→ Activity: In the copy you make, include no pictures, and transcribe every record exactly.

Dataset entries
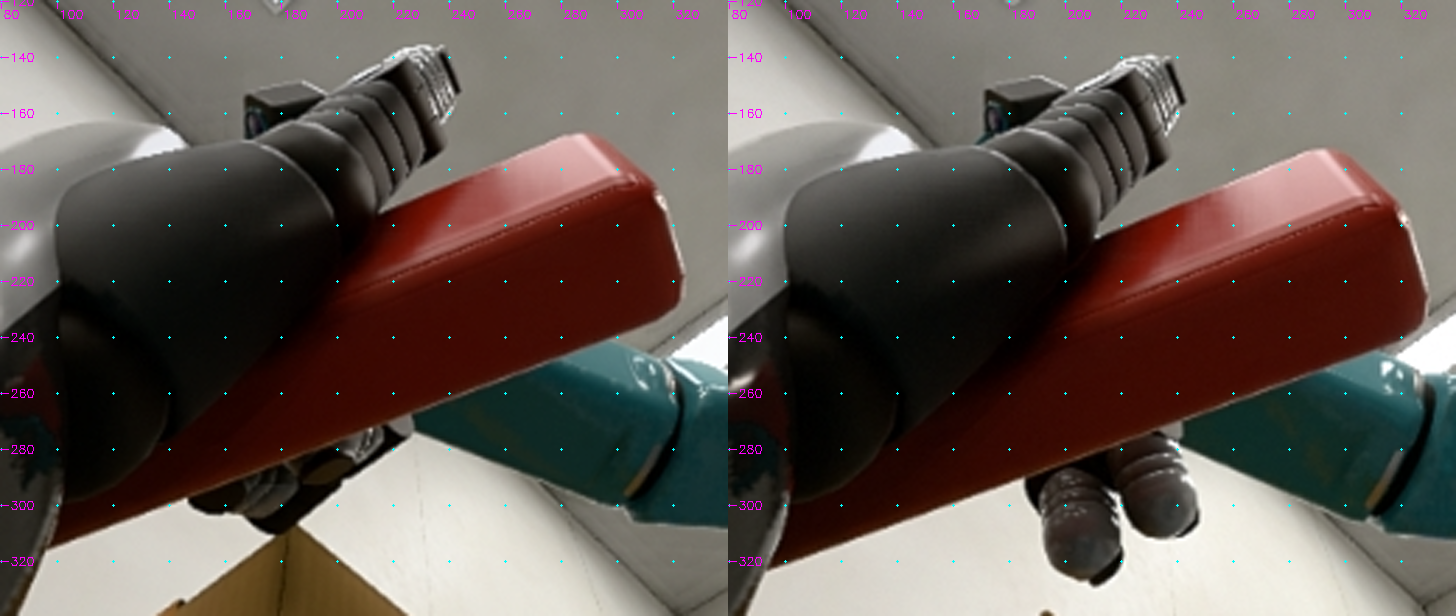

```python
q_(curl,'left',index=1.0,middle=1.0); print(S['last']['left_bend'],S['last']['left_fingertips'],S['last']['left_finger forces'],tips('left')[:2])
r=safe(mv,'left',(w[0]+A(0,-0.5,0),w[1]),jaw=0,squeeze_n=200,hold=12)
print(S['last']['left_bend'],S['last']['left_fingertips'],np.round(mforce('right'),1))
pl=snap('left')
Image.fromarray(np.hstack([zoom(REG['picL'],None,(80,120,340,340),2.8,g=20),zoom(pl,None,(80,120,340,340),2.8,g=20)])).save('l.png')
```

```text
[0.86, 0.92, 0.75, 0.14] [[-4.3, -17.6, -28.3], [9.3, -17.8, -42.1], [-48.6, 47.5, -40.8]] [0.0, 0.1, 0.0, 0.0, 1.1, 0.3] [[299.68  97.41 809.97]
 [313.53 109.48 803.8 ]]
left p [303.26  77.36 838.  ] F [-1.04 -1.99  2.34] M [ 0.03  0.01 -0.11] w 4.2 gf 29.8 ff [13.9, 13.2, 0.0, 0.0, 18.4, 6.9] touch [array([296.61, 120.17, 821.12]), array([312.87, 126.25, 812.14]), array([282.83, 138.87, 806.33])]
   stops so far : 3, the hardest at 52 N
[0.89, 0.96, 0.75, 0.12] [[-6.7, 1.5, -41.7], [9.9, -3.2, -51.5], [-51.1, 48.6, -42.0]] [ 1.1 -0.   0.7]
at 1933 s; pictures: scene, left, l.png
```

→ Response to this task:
```python
q_(curl,'left',index=1.0,middle=1.0); print(S['last']['left_bend'],S['last']['left_fingertips'],S['last']['left_finger forces'],tips('left')[:2])
r=safe(mv,'left',(w[0]+A(0,-0.5,0),w[1]),jaw=0,squeeze_n=200,hold=12)
print(S['last']['left_bend'],S['last']['left_fingertips'],np.round(mforce('right'),1))
pl=snap('left')
Image.fromarray(np.hstack([zoom(REG['picL'],None,(80,120,340,340),2.8,g=20),zoom(pl,None,(80,120,340,340),2.8,g=20)])).save('l.png')
```

```text
[0.86, 0.92, 0.75, 0.14] [[-4.3, -17.6, -28.3], [9.3, -17.8, -42.1], [-48.6, 47.5, -40.8]] [0.0, 0.1, 0.0, 0.0, 1.1, 0.3] [[299.68  97.41 809.97]
 [313.53 109.48 803.8 ]]
left p [303.26  77.36 838.  ] F [-1.04 -1.99  2.34] M [ 0.03  0.01 -0.11] w 4.2 gf 29.8 ff [13.9, 13.2, 0.0, 0.0, 18.4, 6.9] touch [array([296.61, 120.17, 821.12]), array([312.87, 126.25, 812.14]), array([282.83, 138.87, 806.33])]
   stops so far : 3, the hardest at 52 N
[0.89, 0.96, 0.75, 0.12] [[-6.7, 1.5, -41.7], [9.9, -3.2, -51.5], [-51.1, 48.6, -42.0]] [ 1.1 -0.   0.7]
at 1933 s; pictures: scene, left, l.png
```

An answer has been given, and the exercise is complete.